The authors studied, retrospectively, 10,740 surgeries each with exactly two CPTs and 46,322 surgical cases with only one CPT from a large teaching hospital to determine if the distribution of dual-procedure surgery times fit more closely a lognormal or a normal model. The authors tested model goodness of fit to their data using Shapiro-Wilk tests, studied factors affecting the variability of time estimates, and examined the impact of coding permutations (ordered combinations) on modeling.
The Shapiro-Wilk tests indicated that the lognormal model is statistically superior to the normal model for modeling dual-procedure surgeries. Permutations of component codes did not appear to differ significantly with respect to total procedure time and surgical time. To improve individual models for infrequent dual-procedure surgeries, permutations may be reduced and estimates may be based on the longest component procedure and type of anesthesia.
The authors recommend use of the lognormal model for estimating surgical times for surgeries with two component procedures. Their results help legitimize the use of log transforms to normalize surgical procedure times prior to hypothesis testing using linear statistical models. Multiple-procedure surgeries may be modeled using the longest (statistically most important) component procedure and type of anesthesia.
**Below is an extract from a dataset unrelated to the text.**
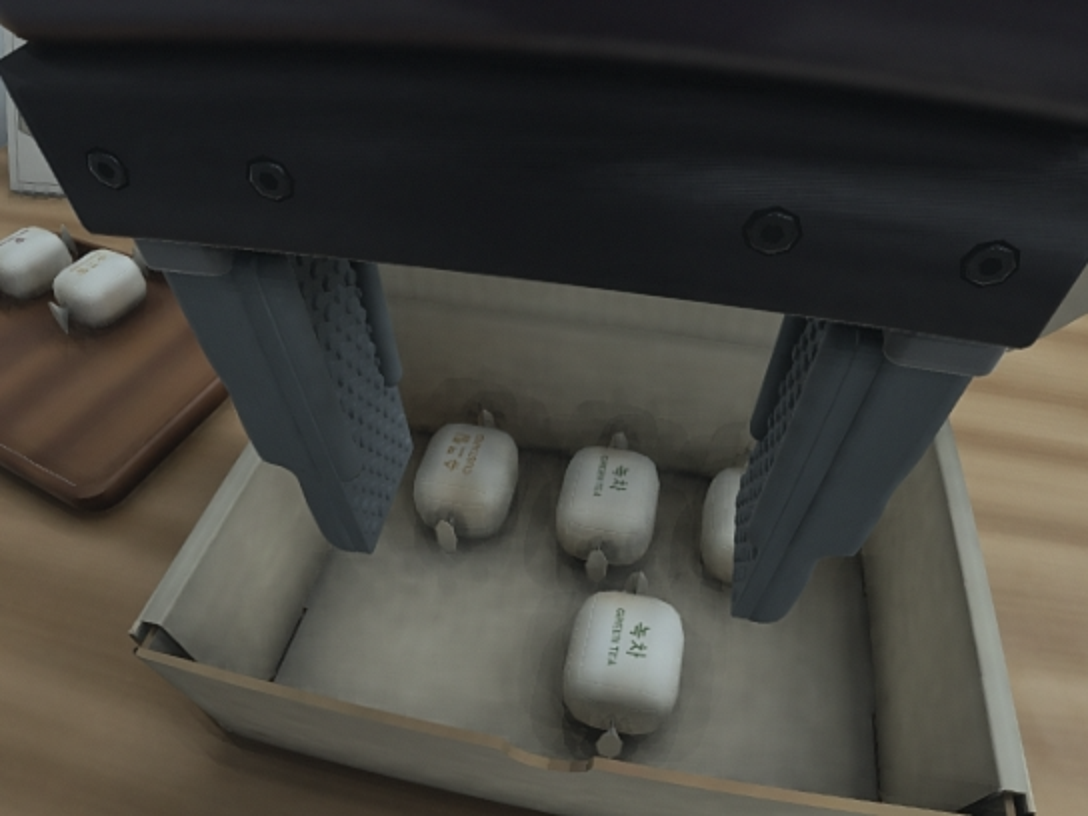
SURGICAL scheduling is complicated by variability inherent in the duration of surgical procedures. Modeling that variability, in turn, provides a mechanism to generate time estimates that are important operationally to improve operating room utilization and decrease surgical costs. 1Time estimates are important for building simulation models of surgical environments 2and for decision analysis based on such simulations.
We studied individual and aggregate models in this article for surgeries that have two Current Procedural Terminology (CPT) codes associated with them. Individual models fit a mathematical distribution to surgeries segmented by dual procedure code, surgeon, or type of anesthesia. Modeling in this manner permitted each dual procedure to have its own unique probability distribution and is most useful if there is reason to believe that different dual procedures should have different models. When fitting individual models to subsets of the data, it is important to reduce coding permutations (whenever possible) to avoid unnecessary segmentation and thus excessively small samples with reduced estimation precision.
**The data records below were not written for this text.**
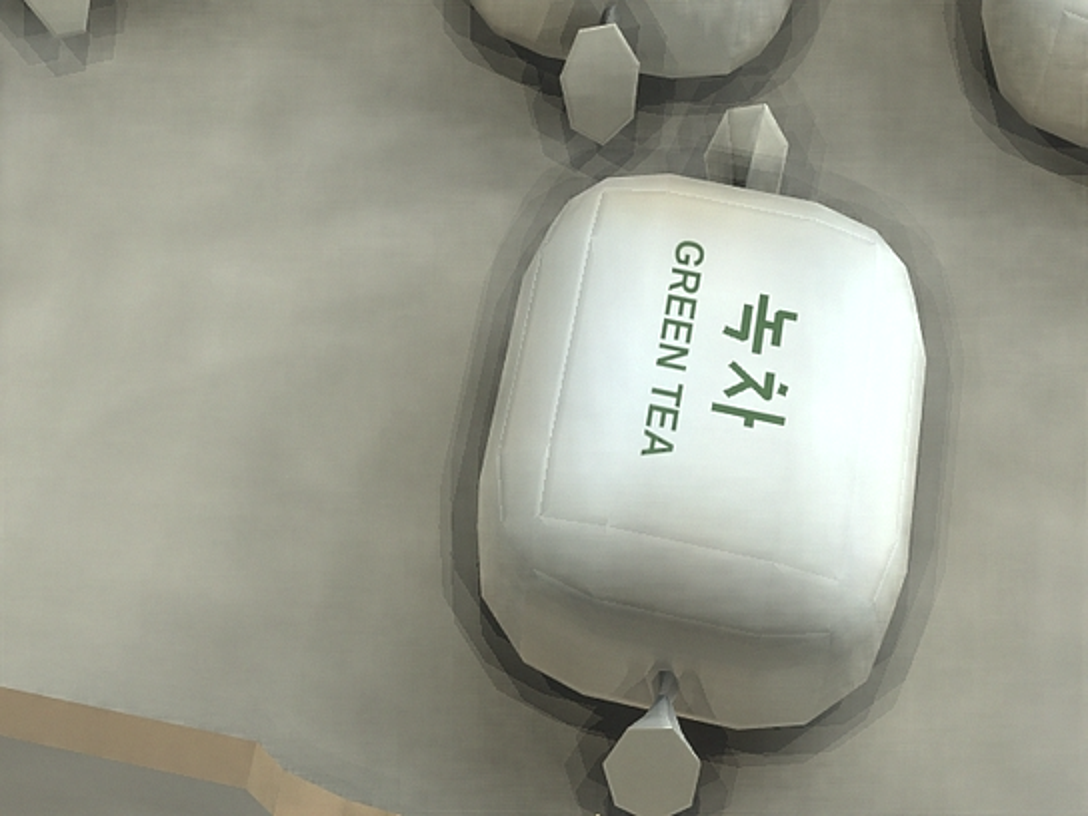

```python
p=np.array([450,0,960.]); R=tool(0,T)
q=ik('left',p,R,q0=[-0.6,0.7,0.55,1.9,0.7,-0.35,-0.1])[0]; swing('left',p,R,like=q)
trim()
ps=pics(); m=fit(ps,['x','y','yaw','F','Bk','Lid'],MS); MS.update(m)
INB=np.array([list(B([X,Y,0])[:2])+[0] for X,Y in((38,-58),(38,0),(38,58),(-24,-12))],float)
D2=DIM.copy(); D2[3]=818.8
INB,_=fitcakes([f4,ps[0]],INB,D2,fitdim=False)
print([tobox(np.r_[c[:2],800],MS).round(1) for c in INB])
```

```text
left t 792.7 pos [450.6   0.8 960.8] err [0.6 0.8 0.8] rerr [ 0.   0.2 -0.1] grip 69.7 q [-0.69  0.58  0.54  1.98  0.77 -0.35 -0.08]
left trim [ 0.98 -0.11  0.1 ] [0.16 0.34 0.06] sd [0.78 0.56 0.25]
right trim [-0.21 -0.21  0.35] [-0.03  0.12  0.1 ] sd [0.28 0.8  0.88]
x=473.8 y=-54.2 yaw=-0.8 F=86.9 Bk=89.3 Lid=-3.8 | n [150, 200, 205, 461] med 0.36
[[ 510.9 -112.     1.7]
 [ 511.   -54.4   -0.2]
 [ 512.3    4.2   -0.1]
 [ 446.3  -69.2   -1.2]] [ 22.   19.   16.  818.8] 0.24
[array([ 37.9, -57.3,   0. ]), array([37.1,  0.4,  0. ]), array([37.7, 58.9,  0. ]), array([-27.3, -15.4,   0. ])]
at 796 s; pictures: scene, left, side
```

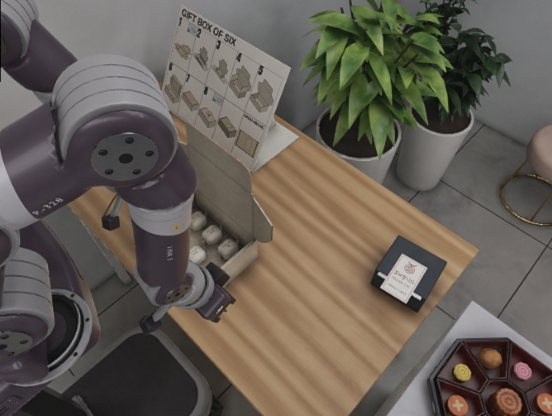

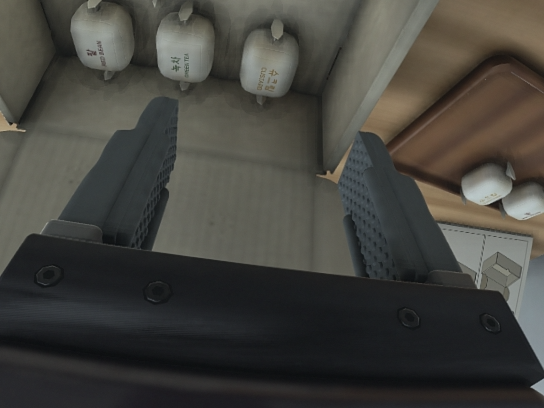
We also studied aggregate models that use the records from all dual-procedure surgeries to derive expected time estimates. Aggregate models make implicit assumptions that the variability in each of the data subsets is similar. Using aggregate models, all dual-procedure surgeries are modeled simultaneously to provide time estimates that best describe all the surgeries.
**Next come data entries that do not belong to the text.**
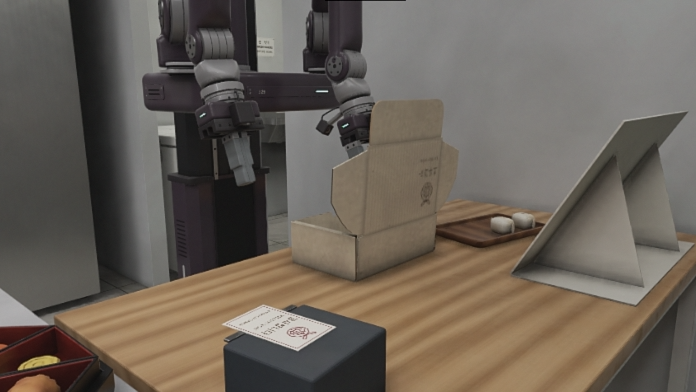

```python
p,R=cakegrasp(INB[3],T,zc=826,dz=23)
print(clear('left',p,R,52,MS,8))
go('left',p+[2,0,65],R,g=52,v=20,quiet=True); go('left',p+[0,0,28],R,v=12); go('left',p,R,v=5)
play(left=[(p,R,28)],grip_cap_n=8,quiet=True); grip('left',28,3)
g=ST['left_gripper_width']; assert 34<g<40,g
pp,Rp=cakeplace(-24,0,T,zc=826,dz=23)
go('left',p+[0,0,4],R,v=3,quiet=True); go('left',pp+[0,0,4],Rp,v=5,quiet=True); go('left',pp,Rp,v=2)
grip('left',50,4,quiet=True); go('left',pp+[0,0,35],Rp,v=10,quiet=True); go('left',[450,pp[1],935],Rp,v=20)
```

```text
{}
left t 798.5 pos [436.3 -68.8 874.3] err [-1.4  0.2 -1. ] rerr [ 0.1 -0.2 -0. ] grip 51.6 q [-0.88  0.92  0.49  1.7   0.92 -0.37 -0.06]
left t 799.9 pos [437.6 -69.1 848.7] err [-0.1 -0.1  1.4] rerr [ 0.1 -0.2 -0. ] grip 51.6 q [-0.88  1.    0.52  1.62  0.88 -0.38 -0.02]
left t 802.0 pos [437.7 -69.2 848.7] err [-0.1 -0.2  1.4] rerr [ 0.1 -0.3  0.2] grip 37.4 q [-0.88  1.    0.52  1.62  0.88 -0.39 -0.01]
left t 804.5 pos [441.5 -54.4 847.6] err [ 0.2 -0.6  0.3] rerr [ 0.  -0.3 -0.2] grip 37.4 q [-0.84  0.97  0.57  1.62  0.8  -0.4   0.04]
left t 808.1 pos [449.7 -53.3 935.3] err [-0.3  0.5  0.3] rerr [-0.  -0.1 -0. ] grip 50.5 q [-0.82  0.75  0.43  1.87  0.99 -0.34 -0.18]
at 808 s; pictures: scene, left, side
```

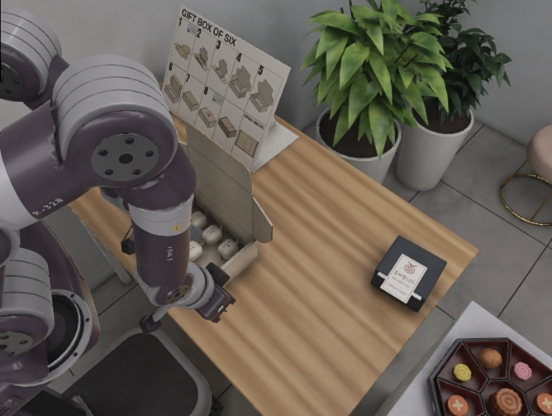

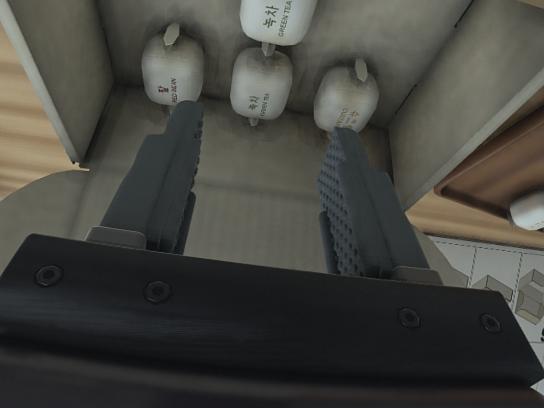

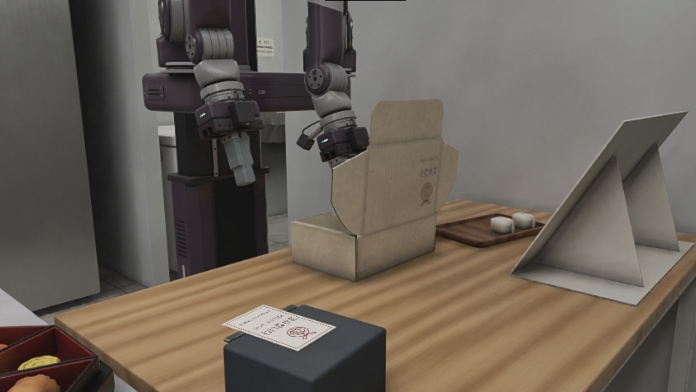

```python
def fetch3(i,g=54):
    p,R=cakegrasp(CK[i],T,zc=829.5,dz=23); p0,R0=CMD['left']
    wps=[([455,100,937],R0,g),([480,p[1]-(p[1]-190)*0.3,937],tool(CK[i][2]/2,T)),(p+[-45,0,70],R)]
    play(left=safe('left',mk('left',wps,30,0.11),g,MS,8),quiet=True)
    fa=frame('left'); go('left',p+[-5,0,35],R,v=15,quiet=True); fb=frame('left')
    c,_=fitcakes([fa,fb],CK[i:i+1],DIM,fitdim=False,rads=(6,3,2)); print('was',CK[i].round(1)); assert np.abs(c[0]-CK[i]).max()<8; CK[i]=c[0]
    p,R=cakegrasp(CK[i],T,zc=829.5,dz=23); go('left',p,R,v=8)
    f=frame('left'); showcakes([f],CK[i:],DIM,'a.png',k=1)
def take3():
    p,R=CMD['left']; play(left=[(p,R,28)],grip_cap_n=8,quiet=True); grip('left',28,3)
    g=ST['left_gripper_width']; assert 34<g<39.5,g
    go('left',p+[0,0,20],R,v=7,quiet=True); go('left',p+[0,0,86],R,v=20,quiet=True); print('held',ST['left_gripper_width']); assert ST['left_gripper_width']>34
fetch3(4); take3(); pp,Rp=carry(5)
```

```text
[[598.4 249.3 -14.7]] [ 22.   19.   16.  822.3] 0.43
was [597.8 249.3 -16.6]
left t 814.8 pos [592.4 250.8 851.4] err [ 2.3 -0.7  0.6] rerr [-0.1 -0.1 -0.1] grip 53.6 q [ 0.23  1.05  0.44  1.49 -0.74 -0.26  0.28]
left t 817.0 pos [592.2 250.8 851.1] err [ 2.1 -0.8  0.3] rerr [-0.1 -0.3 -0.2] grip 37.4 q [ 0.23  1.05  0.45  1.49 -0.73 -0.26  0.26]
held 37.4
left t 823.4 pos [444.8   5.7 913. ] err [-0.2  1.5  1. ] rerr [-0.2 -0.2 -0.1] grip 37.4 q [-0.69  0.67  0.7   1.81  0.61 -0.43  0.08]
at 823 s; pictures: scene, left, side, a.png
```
Modeling of surgeries involving only one CPT was investigated previously. 3,4Times for these surgeries were well modeled by the lognormal distribution. We wanted to test the hypothesis that the lognormal distribution is also the best model for estimating times for two procedures performed in the same surgical session.
Dual-procedure surgeries are difficult to model individually because they are performed infrequently. It is logical to assume that time estimates for multiple-procedure surgeries might be constructed using the component procedures. It is unlikely that these estimates would reflect only the simple arithmetic sum of the component estimates.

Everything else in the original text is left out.